The Trumpet



Photo: Photograph of Sorenson Hall “Cafe”- NCU’s main food  source for students, workers and visitors on the campus.

Photo Credit: Jermilee Morrison

By: Chantae McNeil

The cafeteria price increase at Northern Caribbean University (NCU) is unavoidable, said manager of the institution’s dining hall Mcziffon Marstin in a recent interview with the Hilltop Trumpet.

Following the recent announcement about Sorenson Hall increasing food prices effective Monday, September 13, 2021, Marstin said the price increase is due to losses they have experienced over the years.

He added that the price change has not been made or approved since 2016, hence the change is necessary and still will not be able to compensate for the losses they have experienced.

“You know how much millions we lost over that period? Billions! In order to survive we had to do something. Everybody has to get paid, so it was difficult to not have an increase in prices,” he said.

The manager added that students can try to balance their spending by purchasing other products the cafeteria provides, noting that it is not advisable to have a heavy meal every day.

“You still have stuff that are affordable.

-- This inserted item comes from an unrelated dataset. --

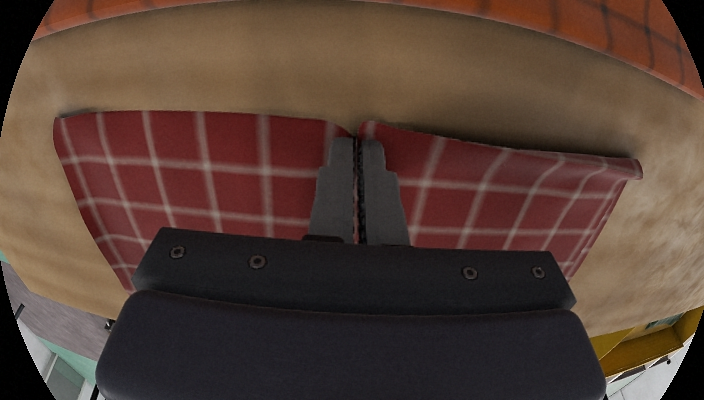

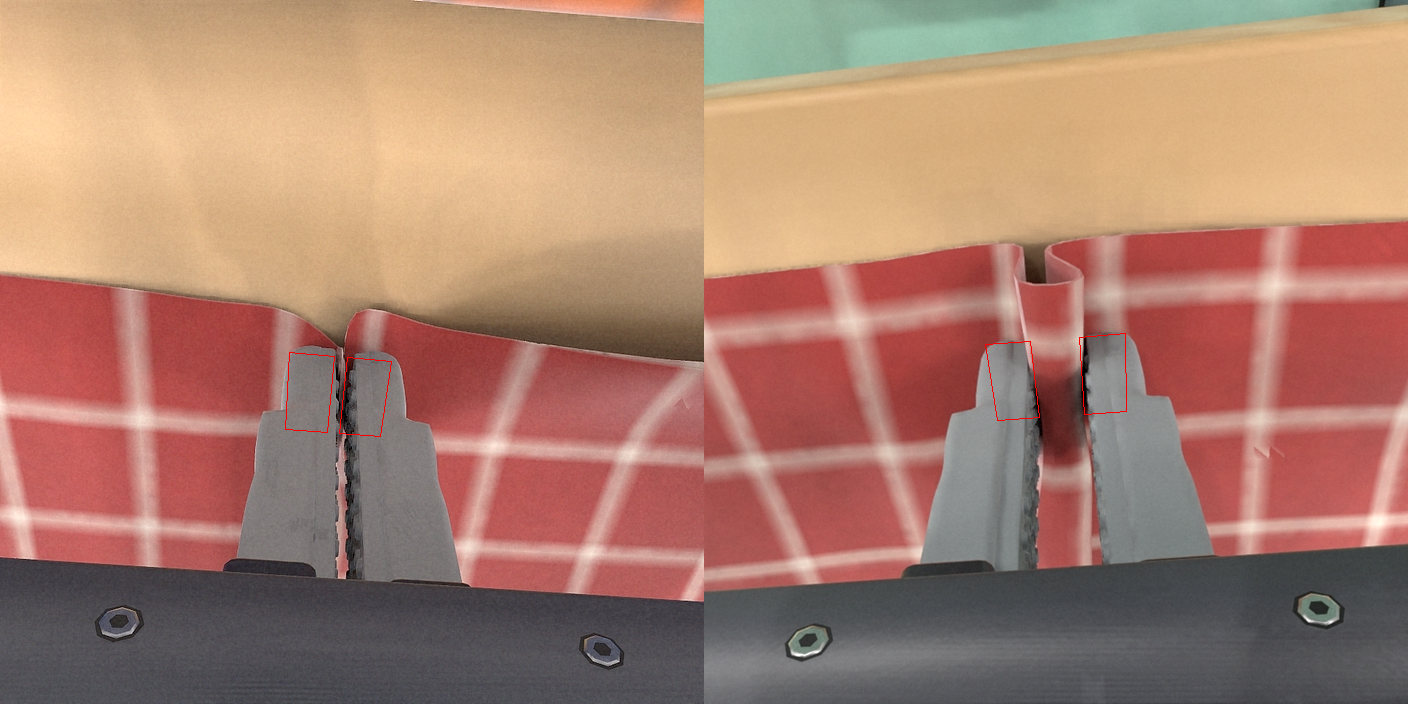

You have pastries and all the other stuff so you still have the option of buying something lighter, but you can’t say that we’re not supposed to have a raise overall,” he said.

When the Hilltop Trumpet spoke with different residents of the Leila Reid Hall dormitory, many of them had mixed feelings about the new food prices, and one student in particular said it is “foolishness.”

“It’s foolishness. My meal plan might only last me for half the semester now. I have been dreading to go up there (cafeteria), because I’m trying to conserve, so I’ve been cooking and using up the food that I got from home before I have to resort to cafe,” said the student who asked to go unnamed.

Abigale Brown, another resident, shared that they understand and cannot blame the department for its recent changes, and though it hasn’t affected them much, they would like to see improvements in the quality and quantity of the food.   

“My biggest concern isn’t the price, but rather the quality and quantity of the food. The food tastes pretty bad. I spend so much money and what I get is undercooked, unseasoned and to add to this, the portions are very small,” she said.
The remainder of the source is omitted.